Now, DHS will also consider the use of other public benefits when deciding on visa applications. These include the Supplemental Nutrition Assistance Program (SNAP, formerly food stamps) and federally funded health insurance. In contrast to the relatively small population that uses TANF, more than 36 million people receive SNAP benefits. Under the new rule, if a person relies on a program like SNAP for more than 12 months over a three-year period, they may be considered a public charge. This includes people who are employed. As we’ve reported in the past, many people who work full-time in low-wage jobs are still eligible to receive public benefits like SNAP.

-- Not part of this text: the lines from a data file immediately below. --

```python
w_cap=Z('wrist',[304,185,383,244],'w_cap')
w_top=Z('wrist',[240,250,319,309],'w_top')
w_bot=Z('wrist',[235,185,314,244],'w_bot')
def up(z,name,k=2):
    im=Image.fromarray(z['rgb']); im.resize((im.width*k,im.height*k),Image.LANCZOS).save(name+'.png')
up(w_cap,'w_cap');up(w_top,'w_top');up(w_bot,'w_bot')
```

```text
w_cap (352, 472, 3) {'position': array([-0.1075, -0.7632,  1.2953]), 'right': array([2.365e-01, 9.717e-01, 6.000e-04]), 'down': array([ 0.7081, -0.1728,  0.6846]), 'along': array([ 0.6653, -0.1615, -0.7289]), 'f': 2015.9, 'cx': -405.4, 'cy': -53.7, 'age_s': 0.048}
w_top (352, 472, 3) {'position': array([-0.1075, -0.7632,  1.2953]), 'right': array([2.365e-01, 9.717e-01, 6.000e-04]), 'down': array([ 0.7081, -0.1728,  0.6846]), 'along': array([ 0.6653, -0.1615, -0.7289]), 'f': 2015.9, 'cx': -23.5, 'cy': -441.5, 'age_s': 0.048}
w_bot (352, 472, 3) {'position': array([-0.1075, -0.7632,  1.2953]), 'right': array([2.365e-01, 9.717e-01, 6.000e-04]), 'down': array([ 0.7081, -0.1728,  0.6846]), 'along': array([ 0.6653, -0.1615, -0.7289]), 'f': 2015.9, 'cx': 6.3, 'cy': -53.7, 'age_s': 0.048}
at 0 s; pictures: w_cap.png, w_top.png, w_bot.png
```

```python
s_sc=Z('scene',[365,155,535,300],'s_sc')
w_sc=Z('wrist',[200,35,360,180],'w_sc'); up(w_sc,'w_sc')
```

Denials of visas for poor immigrants on public charge grounds have spiked in recent years, even without this policy. The State Department rejected more than 12,000 people last year, up from 1,033 in 2016, Politico reports.
The new rule was scheduled to take effect in October of 2019, but it was blocked by a federal judge in the Southern District of New York. The Supreme Court ruling allows the policy to move forward while other lawsuits challenging it work their way through the lower courts. It’s important to note this decision did not consider the merits of the rule itself; the justices instead reversed a decision to freeze the rule nationwide while the 2nd U.S. Circuit Court of Appeals makes a decision. It’s possible an appeal from the ruling made by the Court of Appeals could make its way back to the Supreme Court, resulting in an eventual judgement on the rule itself.
Still, the real impact of the policy change may be felt among low-income immigrant families long before they apply for green cards. Knowing that applying for food stamps may someday count against them in a visa application will likely sway people against signing up for SNAP. In fact, as we reported in 2018, immigrant use of the program plummeted after Trump took office. At the time, public health advocates attributed the decline to an uptick in anti-immigrant rhetoric and threats of policy changes on the horizon.
“The administration has weaponized DHS to make it harder for immigrants to find a home, build a family and participate in our society,” said Sam Brooke, deputy legal director of the Southern Poverty Law Center, in a statement. “The rule is just the latest effort in the Trump administration’s relentless attack on nonwhite immigrants in our communities and at the border.”
The Supreme Court ruling allows the rule to take effect everywhere except Illinois, where a lower court decision blocking its implementation will remain in place.